Kenaikan tersebut tidak lepas dari lokasi stasiun kereta yang dekat dengan sejumlah tujuan wisata populer di tanah air.

Pecahkan rekor, 129 ribu turis asing naik KA jarak jauh, dari stasiun mana saja?

Ilustrasi kereta api. (Dok PT KAI)

JAKARTA: Jumlah wisatawan mancanegara yang menggunakan layanan Kereta Api (KA) Jarak Jauh pada Triwulan I 2026 mencapai 129.105 pelanggan, menjadi yang tertinggi dalam lima tahun terakhir.

KAI menyebut capaian tersebut melanjutkan tren kenaikan penggunaan kereta api oleh turis asing dalam beberapa tahun terakhir. Pada periode yang sama tahun 2022, jumlahnya tercatat 26.225 pelanggan. Angka itu kemudian meroket tajam menjadi 103.722 pada 2023, bertambah lagi menjadi 121.329 pada 2024, lalu 128.933 pada 2025, sebelum mencapai 129.105 pada 2026.

Vice President Corporate Communication KAI Anne Purba mengatakan perjalanan dengan KA Jarak Jauh semakin sering masuk ke dalam rencana perjalanan wisatawan asing di Indonesia.

“Angka ini menjadi yang tertinggi dalam lima tahun terakhir,” kata Anne dalam keterangan resmi yang diwartakan Kompas, akhir pekan lalu.

Menurut Anne, kenaikan tersebut tidak lepas dari sejumlah perubahan pada layanan KA Jarak Jauh, mulai dari kenyamanan perjalanan, kemudahan pembelian tiket, hingga waktu tempuh yang dinilai semakin bisa diprediksi. Faktor-faktor itu, lanjut dia, ikut membentuk pengalaman perjalanan yang lebih baik dari keberangkatan hingga tiba di tujuan.

Ia juga menilai stasiun-stasiun KA Jarak Jauh di Pulau Jawa diuntungkan oleh lokasinya yang dekat dengan sejumlah tujuan wisata populer. Kondisi itu membuat kereta api menjadi salah satu moda yang banyak dipilih wisatawan asing saat bepergian antarkota.

GAMBIR HINGGA YOGYAKARTA JADI TITIK KEBERANGKATAN UTAMA

Dari sisi titik keberangkatan, pergerakan turis asing paling banyak tercatat di sejumlah stasiun besar.
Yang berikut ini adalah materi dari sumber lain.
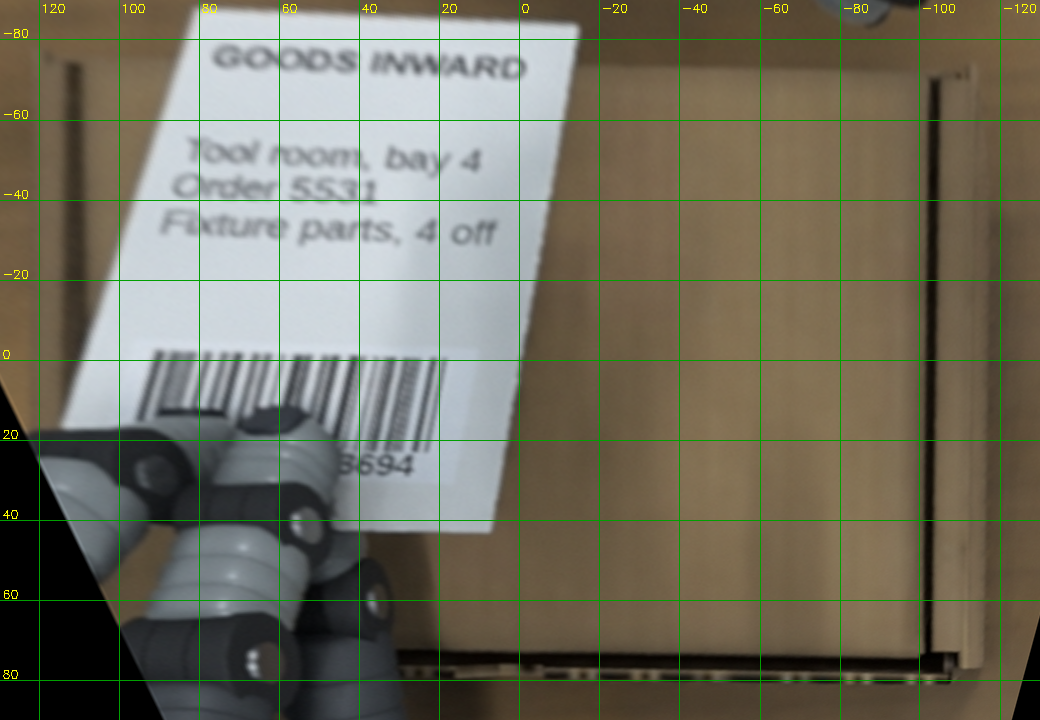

Stasiun Gambir menempati posisi teratas dengan 20.881 keberangkatan wisatawan mancanegara pada Triwulan I 2026.

Di bawahnya terdapat Stasiun Yogyakarta dengan 17.912 keberangkatan dan Stasiun Bandung sebanyak 11.371. Stasiun Pasar Senen menyusul dengan 7.691, sementara Stasiun Surabaya Gubeng mencatat 6.481 keberangkatan.

KAI juga mencatat Stasiun Semarang Tawang melayani 4.875 keberangkatan wisman selama tiga bulan pertama 2026. Setelah itu, Stasiun Malang tercatat 3.516, Stasiun Surabaya Pasar Turi 3.271, dan Stasiun Cirebon 3.138.

Posisi kesepuluh ditempati Stasiun Solo Balapan dengan 2.764 keberangkatan wisatawan mancanegara.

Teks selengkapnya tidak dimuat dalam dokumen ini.